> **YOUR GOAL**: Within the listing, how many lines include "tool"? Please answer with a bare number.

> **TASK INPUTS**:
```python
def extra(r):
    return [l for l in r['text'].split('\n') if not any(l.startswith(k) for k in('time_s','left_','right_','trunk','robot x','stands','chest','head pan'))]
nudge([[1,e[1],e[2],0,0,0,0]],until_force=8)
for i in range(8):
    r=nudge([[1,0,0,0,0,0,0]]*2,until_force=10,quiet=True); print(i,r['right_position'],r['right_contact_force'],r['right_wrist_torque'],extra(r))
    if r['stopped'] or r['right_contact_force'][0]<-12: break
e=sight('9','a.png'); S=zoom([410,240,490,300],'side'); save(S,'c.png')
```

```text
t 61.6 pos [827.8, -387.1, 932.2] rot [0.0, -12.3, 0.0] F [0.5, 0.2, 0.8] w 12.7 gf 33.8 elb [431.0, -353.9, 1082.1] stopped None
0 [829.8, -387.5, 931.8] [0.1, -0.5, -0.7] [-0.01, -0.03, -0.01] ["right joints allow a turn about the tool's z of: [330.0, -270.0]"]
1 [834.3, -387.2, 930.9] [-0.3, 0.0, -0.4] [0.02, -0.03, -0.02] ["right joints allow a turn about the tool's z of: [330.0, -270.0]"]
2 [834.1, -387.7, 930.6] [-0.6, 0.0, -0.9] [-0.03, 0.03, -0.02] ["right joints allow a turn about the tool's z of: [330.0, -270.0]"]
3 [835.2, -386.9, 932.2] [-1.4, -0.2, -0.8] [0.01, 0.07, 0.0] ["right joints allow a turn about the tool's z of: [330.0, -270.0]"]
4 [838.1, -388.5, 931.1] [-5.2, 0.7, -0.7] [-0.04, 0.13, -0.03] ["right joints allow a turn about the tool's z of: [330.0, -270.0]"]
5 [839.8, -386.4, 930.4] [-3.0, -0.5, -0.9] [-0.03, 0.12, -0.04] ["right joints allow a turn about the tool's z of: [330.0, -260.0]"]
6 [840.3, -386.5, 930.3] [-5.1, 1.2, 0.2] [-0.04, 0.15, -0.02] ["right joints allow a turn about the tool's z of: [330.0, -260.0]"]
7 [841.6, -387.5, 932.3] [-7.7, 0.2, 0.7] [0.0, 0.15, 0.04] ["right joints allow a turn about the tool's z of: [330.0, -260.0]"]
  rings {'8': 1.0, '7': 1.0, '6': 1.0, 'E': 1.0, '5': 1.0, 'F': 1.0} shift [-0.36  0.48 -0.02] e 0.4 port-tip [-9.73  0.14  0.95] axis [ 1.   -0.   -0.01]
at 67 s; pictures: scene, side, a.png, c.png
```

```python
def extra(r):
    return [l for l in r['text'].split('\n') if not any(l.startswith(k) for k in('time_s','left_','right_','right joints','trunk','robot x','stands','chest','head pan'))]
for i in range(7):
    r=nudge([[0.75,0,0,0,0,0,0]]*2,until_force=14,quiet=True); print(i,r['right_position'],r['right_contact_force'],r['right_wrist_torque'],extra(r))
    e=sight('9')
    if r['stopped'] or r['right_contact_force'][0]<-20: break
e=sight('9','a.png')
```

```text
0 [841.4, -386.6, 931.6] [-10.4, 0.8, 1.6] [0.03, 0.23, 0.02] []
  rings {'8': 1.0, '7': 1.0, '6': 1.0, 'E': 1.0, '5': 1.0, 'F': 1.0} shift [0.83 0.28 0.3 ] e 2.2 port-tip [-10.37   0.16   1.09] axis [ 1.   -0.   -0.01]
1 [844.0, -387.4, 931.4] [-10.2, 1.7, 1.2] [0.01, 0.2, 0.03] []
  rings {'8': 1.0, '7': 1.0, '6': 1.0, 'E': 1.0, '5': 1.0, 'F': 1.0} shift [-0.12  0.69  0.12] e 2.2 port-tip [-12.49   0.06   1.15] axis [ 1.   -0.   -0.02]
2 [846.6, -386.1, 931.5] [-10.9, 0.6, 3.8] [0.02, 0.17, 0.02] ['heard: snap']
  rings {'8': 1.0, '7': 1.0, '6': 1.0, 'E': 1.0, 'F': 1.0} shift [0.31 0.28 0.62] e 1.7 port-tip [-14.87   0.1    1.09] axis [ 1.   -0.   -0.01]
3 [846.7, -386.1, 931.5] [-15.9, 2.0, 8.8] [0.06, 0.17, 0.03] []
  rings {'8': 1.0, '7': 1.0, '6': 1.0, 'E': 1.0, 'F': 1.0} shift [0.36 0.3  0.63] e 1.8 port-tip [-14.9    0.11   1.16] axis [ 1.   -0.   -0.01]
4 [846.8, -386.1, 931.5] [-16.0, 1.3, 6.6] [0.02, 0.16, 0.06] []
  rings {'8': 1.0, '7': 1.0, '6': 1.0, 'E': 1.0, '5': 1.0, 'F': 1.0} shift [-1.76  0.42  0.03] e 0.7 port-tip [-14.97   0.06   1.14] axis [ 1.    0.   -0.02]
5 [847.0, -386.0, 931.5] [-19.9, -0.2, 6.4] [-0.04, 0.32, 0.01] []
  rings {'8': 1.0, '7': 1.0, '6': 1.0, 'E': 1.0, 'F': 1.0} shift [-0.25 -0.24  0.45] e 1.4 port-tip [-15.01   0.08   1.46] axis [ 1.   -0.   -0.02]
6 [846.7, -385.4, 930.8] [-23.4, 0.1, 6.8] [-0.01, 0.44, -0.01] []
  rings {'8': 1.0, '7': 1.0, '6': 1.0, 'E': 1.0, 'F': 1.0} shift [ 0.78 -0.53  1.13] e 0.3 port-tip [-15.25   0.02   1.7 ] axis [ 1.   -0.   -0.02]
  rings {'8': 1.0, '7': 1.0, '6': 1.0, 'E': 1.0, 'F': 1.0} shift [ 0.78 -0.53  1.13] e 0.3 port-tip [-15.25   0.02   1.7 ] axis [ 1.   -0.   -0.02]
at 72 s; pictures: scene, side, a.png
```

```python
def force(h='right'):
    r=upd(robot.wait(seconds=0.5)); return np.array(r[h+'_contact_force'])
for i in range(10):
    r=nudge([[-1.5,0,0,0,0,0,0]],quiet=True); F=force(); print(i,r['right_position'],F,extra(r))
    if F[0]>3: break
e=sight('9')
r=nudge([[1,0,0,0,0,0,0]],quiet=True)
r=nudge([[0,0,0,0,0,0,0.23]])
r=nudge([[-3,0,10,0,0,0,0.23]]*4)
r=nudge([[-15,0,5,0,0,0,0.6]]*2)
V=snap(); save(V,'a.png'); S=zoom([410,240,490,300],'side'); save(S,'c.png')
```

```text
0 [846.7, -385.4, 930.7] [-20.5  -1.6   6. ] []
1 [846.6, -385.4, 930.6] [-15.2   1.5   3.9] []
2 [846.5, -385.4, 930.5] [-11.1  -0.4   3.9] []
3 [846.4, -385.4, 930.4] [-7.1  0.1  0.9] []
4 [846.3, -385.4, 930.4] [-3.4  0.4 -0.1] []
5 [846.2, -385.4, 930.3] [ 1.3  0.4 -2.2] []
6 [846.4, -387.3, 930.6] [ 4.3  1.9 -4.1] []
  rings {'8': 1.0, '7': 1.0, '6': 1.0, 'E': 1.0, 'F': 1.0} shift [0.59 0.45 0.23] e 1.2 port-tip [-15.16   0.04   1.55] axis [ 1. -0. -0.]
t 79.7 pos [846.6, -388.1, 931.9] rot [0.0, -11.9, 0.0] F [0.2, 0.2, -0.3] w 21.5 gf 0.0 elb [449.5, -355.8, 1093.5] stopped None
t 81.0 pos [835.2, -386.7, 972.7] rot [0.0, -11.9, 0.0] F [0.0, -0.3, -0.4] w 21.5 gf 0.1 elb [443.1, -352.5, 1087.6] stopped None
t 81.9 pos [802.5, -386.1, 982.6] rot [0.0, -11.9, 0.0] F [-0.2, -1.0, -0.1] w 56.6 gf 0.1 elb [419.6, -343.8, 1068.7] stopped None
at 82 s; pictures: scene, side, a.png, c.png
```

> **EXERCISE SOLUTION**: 8